The CB noted that there was much incorrect and misleading information in the contents of the article and wished to state the CB’s observations.
The approval granted by CB was to transfer investment properties and subsidiaries of ETI Finance Ltd. (ETIF), considering the best interest of the depositors, based on a proposal submitted by ETIF, which did not include sale of shares of ETIF.
The only proposal submitted by ETIF was from Blue Summit Capital Management Ltd. (BSCM), which is a foreign entity. As such, possibility of ‘permitting a local investor’ at the time of approving the said transaction does not arise. Investors who expressed their interest in this regard to CB were instructed to deal directly with ETIF, as ETIF was the owner of the assets.

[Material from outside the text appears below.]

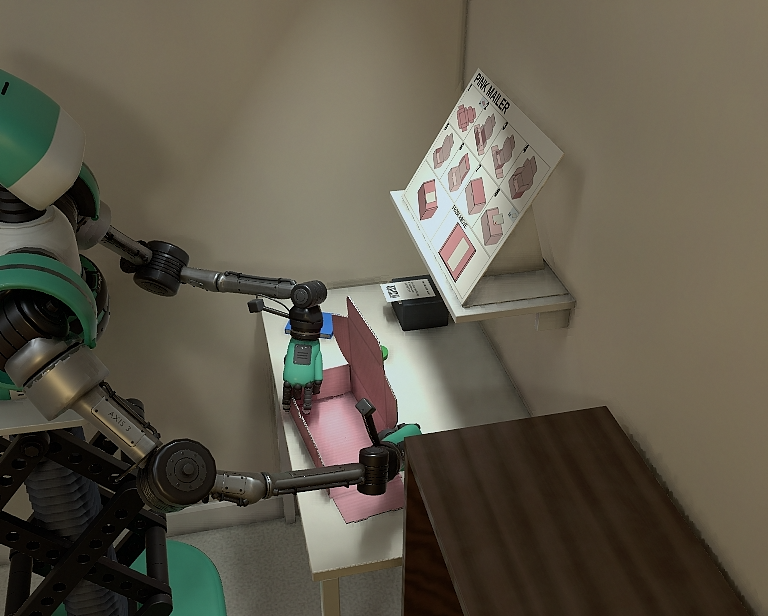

As stated in CB’s press release, dated 11 February, on the sale of subsidiaries, sub-subsidiaries and investment properties of ETIF, the involvement of CB in any transaction to dispose assets of a regulated entity is limited to granting necessary regulatory approvals, subject to compliance with applicable laws and regulations. As such, CB only granted the approval for this particular transaction upon being satisfied that all possible steps to assess the sources of funds were taken. CB, at no point in time, extended its assistance to an investor to buy the assets of ETIF.
All the transactions related to the sale of assets of ETIF were processed by the recipient banks upon being satisfied that the funds were remitted through legitimate channels, in terms of applicable laws and regulations. No credible information was available to the CB as to an ‘internationally blacklisted’ entity being involved in the transaction at the time of granting approval or at the times of receiving funds in tranches.
Further, CB does not become involved in assessing the ownership of entities which are not regulated by CB.
In the case of Swarnamahal Financial Services PLC (SFSP), separate regulatory approvals are required to change the ownership of the company. Accordingly, conditional approval was granted by the Monetary Board of CB for a separate proposal submitted by SFSP. As per the said proposal, the proposed owner will be a locally incorporated entity.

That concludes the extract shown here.